What Parents Believe about the Sex Lives of Their Teenagers

Sinikka Elliott

Publication Year: 2012

Teenagers have sex. While almost all parents understand that many teenagers are sexually active, there is a paradox in many parents' thinking: they insist their own teen children are not sexual, but characterize their children's peers as sexually-driven and hypersexual.

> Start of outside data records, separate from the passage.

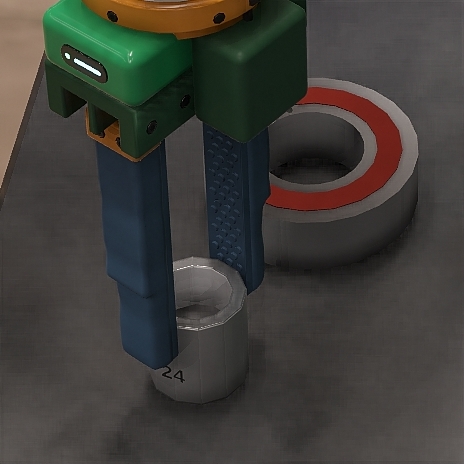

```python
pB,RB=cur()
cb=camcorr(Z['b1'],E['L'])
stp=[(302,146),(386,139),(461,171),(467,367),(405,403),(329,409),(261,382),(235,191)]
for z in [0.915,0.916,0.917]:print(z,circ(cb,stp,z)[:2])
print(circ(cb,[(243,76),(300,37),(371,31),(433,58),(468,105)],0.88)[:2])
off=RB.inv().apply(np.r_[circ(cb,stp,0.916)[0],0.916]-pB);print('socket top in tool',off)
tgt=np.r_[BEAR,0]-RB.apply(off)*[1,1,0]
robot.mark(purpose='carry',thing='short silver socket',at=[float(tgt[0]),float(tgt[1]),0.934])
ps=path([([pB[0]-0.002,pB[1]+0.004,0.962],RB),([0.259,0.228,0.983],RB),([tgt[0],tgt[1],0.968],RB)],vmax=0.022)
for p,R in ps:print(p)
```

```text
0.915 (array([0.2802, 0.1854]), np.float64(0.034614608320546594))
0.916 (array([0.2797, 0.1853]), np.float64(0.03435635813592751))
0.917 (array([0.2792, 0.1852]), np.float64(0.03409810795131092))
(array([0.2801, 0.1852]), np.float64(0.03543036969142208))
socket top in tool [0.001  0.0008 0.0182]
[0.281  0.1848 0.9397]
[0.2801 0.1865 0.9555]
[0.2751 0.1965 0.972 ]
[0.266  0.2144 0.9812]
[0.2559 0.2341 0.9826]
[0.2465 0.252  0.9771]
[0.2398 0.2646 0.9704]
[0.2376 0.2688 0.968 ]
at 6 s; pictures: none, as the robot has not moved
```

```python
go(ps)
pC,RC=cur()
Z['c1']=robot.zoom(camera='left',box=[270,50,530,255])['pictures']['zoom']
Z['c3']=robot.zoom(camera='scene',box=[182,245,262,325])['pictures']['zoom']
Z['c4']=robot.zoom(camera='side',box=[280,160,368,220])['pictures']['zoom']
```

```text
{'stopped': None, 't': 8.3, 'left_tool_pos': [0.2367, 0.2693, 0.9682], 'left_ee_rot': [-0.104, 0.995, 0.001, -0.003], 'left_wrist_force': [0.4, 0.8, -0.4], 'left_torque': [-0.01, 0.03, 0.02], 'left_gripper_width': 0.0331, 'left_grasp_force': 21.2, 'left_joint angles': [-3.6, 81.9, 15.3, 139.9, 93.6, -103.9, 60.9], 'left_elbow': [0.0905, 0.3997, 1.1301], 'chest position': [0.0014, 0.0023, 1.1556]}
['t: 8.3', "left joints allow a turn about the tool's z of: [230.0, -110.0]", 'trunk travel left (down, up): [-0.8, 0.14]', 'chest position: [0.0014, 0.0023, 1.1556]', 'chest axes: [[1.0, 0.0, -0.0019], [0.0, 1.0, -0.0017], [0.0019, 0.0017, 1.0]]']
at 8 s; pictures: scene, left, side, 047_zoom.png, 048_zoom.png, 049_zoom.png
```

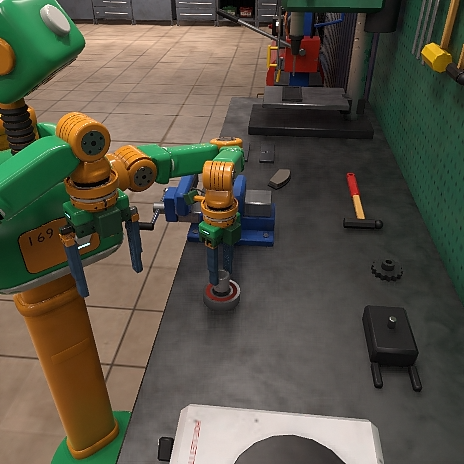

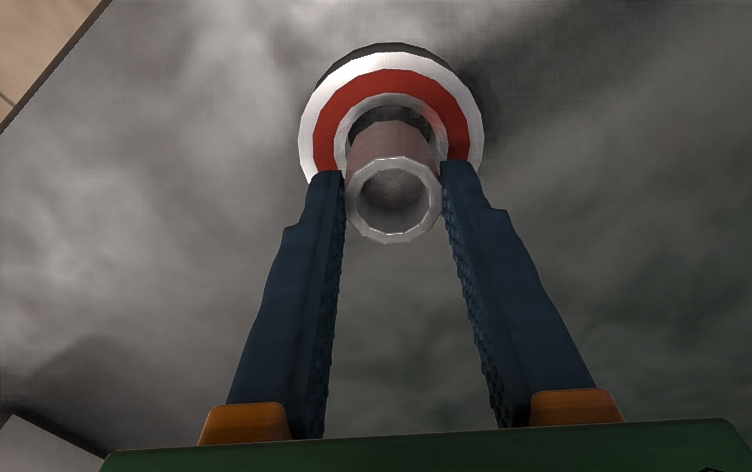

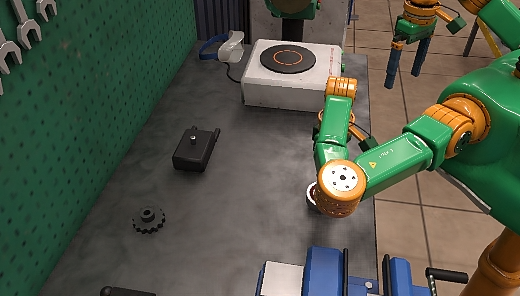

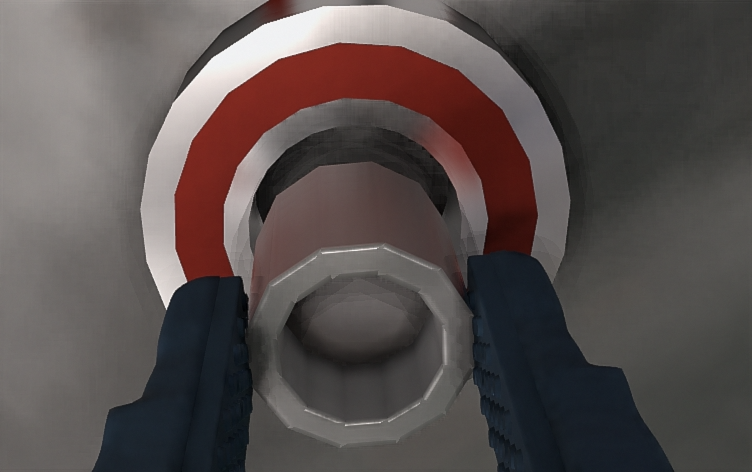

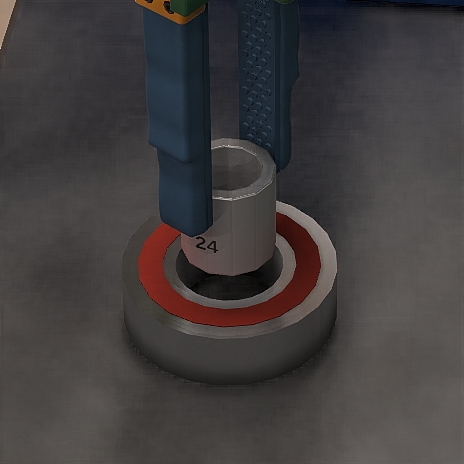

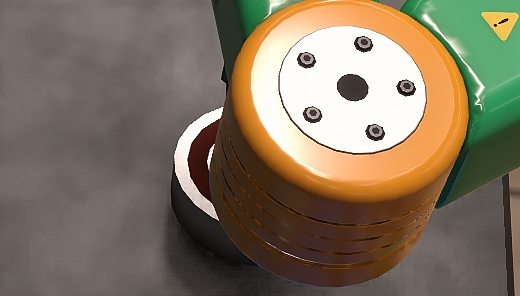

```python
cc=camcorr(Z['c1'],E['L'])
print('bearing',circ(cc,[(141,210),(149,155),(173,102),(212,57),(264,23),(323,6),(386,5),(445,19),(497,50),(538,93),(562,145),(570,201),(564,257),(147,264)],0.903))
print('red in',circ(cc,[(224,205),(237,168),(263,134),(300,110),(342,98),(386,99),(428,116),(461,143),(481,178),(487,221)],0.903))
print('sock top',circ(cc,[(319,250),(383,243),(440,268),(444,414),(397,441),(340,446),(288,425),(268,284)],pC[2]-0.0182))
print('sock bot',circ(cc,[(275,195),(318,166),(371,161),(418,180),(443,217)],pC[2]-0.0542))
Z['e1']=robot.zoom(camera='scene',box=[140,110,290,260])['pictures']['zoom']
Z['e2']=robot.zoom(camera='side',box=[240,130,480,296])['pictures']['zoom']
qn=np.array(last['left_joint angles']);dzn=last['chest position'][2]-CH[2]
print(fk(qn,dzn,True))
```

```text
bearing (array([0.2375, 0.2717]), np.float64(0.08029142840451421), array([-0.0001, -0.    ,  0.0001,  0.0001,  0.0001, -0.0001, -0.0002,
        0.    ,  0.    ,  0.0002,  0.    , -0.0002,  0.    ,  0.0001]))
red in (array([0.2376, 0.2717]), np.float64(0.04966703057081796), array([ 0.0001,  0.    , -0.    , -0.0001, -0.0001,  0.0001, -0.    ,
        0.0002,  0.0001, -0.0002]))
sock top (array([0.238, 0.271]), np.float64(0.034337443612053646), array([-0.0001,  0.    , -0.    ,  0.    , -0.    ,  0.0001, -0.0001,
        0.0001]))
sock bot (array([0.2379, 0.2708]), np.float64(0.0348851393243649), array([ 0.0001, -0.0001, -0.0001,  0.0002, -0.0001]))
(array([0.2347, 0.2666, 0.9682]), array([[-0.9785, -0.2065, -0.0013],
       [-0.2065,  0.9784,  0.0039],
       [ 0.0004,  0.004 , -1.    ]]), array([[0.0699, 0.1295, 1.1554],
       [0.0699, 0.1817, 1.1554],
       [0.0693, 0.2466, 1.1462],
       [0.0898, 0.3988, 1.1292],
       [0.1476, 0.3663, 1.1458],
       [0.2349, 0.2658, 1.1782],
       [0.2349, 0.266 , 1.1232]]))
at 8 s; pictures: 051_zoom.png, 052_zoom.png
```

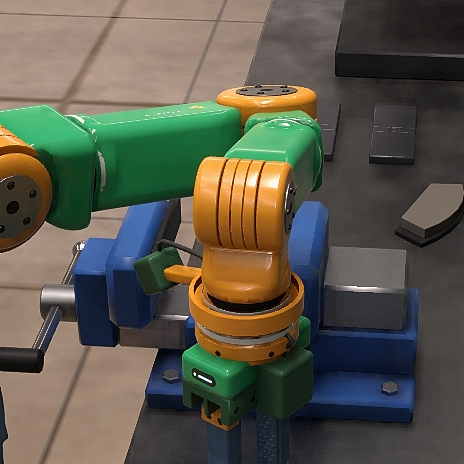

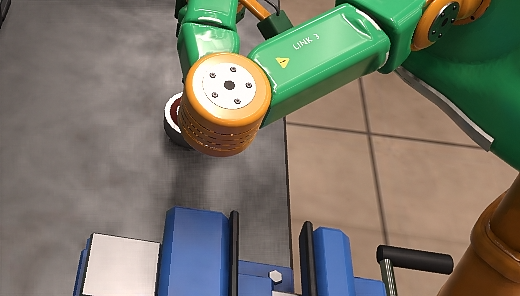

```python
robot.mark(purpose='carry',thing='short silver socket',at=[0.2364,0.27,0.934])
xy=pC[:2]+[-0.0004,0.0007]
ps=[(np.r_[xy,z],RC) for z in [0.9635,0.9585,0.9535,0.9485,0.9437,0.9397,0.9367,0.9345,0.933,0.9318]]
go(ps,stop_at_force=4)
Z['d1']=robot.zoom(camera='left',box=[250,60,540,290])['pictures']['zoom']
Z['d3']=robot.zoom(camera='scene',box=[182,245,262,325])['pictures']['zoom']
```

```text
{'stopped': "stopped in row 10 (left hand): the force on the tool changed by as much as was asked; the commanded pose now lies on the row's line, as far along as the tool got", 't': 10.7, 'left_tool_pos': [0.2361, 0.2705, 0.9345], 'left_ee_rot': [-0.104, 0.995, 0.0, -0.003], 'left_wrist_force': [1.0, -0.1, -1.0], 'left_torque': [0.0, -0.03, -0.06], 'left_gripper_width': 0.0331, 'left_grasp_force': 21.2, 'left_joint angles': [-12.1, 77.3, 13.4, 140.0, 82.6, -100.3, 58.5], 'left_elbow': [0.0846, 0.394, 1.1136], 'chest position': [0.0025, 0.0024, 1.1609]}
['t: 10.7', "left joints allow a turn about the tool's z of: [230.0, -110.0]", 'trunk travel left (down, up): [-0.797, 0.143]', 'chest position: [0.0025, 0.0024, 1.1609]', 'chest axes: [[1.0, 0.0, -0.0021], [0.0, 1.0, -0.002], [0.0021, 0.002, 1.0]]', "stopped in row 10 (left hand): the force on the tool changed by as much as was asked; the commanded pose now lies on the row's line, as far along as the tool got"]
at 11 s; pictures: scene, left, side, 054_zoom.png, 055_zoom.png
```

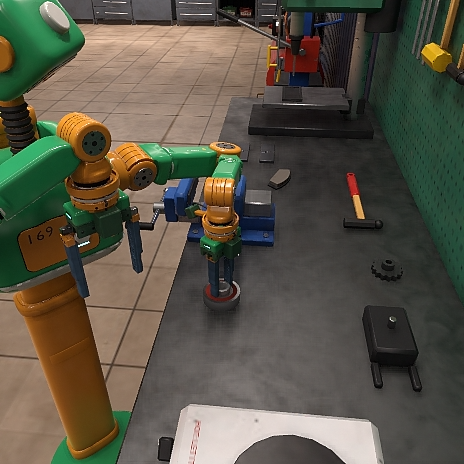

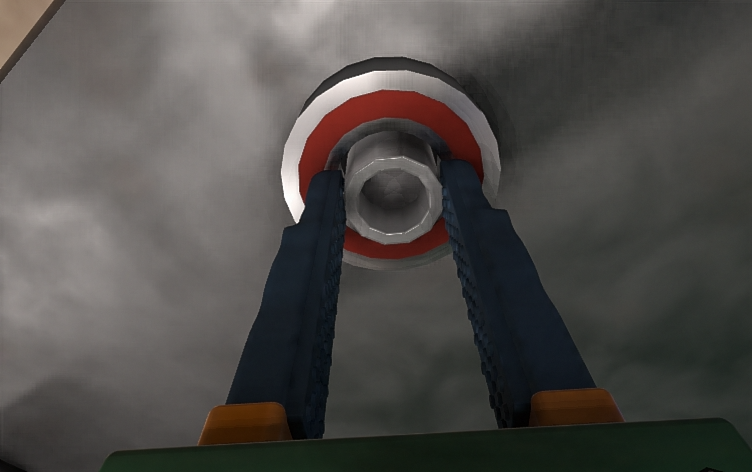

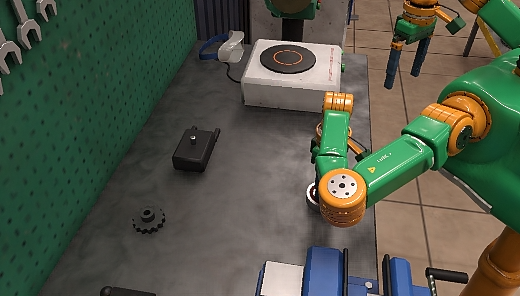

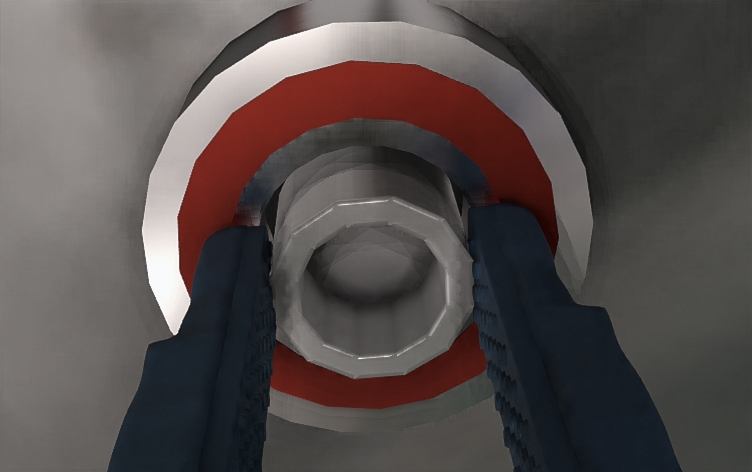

Rather than accuse parents of being in denial, Sinikka Elliott teases out the complex dynamics behind this thinking, demonstrating that it is rooted in fears and anxieties about being a good parent, the risks of teen sexual activity, and teenagers' future economic and social status. Parents—like most Americans—equate teen sexuality with heartache, disease, pregnancy, promiscuity, and deviance and want their teen children to be protected from these things.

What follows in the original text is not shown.